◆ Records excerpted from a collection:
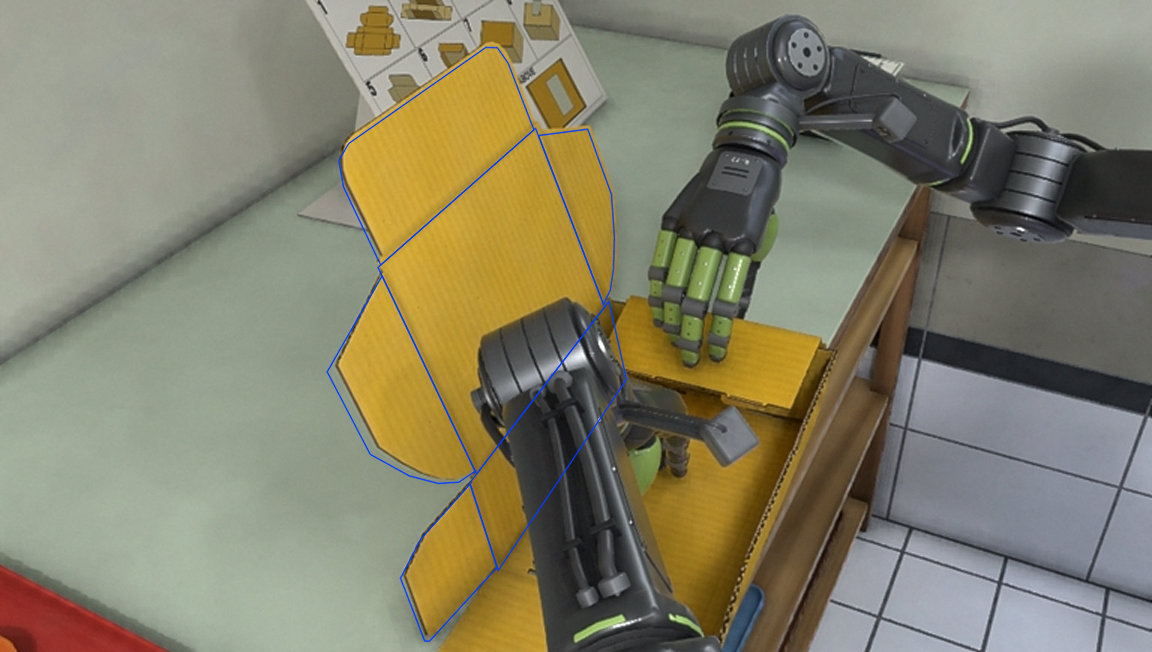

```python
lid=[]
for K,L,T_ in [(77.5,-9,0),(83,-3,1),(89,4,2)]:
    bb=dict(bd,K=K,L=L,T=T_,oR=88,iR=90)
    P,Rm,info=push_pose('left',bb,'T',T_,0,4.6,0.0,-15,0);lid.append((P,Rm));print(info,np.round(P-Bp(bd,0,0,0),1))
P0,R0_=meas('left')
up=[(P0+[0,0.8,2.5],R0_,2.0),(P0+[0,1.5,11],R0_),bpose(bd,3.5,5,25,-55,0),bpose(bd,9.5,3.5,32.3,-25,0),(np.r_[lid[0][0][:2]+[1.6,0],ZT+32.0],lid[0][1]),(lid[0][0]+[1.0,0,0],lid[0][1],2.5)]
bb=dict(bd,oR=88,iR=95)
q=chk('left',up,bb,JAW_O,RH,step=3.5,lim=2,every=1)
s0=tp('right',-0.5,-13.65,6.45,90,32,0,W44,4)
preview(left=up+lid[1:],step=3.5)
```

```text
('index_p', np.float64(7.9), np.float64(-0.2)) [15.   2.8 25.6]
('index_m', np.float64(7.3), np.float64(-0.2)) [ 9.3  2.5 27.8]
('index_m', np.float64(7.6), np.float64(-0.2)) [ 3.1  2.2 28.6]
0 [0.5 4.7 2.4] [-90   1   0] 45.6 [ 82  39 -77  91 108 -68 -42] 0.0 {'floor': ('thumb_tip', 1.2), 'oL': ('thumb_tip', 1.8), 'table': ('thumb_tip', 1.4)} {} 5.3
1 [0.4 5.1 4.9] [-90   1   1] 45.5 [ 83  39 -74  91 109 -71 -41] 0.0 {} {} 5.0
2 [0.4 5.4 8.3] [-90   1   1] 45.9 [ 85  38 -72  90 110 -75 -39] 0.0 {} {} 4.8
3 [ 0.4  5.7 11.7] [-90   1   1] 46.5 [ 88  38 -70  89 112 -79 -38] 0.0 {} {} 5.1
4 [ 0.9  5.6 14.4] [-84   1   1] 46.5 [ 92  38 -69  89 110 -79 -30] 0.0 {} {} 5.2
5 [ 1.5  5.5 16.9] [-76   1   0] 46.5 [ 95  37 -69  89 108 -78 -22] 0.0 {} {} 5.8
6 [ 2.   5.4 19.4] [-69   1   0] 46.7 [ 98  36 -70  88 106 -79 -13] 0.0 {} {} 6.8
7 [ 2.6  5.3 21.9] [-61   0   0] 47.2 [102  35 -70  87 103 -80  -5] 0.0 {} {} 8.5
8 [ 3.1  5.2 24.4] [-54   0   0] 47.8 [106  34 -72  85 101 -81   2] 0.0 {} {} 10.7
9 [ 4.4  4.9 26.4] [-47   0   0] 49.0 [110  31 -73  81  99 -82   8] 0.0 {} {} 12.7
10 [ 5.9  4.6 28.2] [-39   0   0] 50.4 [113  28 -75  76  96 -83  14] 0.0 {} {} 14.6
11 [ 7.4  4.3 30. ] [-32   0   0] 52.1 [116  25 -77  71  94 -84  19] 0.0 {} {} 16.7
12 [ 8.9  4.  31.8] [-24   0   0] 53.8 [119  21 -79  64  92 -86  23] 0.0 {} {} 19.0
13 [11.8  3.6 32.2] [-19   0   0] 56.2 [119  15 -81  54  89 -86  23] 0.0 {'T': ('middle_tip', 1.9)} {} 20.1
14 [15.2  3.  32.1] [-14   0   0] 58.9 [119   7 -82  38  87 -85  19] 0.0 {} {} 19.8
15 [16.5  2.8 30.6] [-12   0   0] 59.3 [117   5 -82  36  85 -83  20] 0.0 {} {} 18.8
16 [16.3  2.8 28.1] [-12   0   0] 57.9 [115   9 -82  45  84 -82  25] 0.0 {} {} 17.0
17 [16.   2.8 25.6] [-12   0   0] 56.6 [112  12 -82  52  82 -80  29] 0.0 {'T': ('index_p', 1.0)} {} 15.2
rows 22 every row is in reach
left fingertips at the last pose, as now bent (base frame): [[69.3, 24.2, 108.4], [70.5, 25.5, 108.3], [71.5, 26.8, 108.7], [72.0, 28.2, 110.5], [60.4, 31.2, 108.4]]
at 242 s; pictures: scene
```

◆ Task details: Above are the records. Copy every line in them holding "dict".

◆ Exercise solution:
    bb=dict(bd,K=K,L=L,T=T_,oR=88,iR=90)
bb=dict(bd,oR=88,iR=95)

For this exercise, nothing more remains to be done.